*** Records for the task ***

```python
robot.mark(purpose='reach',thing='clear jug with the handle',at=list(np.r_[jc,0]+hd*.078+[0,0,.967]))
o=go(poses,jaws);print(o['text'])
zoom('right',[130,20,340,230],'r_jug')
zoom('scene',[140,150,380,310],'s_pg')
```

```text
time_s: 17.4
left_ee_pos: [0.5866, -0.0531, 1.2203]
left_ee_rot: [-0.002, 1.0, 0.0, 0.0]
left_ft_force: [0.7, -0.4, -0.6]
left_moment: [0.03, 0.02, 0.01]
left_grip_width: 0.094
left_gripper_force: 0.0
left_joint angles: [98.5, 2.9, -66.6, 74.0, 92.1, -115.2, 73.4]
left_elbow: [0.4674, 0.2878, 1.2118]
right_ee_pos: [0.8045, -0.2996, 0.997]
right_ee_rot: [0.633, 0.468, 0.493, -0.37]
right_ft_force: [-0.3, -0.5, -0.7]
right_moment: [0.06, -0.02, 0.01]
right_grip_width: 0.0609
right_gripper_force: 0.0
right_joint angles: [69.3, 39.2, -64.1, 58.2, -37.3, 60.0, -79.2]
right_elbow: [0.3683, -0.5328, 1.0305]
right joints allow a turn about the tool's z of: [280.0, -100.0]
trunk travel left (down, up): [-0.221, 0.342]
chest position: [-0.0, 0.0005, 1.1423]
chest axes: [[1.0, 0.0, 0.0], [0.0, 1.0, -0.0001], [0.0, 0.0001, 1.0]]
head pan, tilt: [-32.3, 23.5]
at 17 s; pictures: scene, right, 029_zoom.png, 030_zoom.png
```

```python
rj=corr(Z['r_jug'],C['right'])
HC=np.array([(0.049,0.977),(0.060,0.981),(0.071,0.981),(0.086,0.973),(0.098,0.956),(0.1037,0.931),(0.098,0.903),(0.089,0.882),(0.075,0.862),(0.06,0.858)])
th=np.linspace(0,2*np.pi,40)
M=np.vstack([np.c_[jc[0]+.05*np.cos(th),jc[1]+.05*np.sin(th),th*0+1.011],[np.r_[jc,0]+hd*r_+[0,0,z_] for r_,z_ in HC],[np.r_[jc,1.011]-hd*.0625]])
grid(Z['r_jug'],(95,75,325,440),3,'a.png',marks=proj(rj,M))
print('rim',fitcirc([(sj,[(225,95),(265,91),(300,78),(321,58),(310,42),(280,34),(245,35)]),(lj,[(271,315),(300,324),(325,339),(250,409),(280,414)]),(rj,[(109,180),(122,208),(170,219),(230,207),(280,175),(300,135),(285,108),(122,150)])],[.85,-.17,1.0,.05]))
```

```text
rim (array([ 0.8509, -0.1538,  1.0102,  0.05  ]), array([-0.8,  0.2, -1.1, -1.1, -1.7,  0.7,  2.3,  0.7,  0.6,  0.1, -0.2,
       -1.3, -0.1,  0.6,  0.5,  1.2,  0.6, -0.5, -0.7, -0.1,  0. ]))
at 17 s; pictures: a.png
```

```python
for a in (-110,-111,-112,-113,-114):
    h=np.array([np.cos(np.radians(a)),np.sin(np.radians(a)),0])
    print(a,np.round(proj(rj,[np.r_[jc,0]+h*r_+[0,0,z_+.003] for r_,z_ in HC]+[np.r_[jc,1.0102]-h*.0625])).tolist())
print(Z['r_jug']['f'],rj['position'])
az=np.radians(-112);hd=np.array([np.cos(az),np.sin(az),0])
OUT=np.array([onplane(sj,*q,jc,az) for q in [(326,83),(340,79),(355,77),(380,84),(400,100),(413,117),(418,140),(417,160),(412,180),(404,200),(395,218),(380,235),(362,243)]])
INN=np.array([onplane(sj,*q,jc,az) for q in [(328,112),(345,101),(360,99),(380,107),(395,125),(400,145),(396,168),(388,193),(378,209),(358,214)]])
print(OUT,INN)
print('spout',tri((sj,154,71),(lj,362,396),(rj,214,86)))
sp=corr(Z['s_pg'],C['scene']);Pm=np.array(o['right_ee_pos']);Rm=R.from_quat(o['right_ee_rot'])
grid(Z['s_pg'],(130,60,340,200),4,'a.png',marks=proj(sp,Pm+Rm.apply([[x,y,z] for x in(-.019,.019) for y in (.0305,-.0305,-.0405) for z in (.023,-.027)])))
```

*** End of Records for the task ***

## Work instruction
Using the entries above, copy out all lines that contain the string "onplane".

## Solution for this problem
OUT=np.array([onplane(sj,*q,jc,az) for q in [(326,83),(340,79),(355,77),(380,84),(400,100),(413,117),(418,140),(417,160),(412,180),(404,200),(395,218),(380,235),(362,243)]])
INN=np.array([onplane(sj,*q,jc,az) for q in [(328,112),(345,101),(360,99),(380,107),(395,125),(400,145),(396,168),(388,193),(378,209),(358,214)]])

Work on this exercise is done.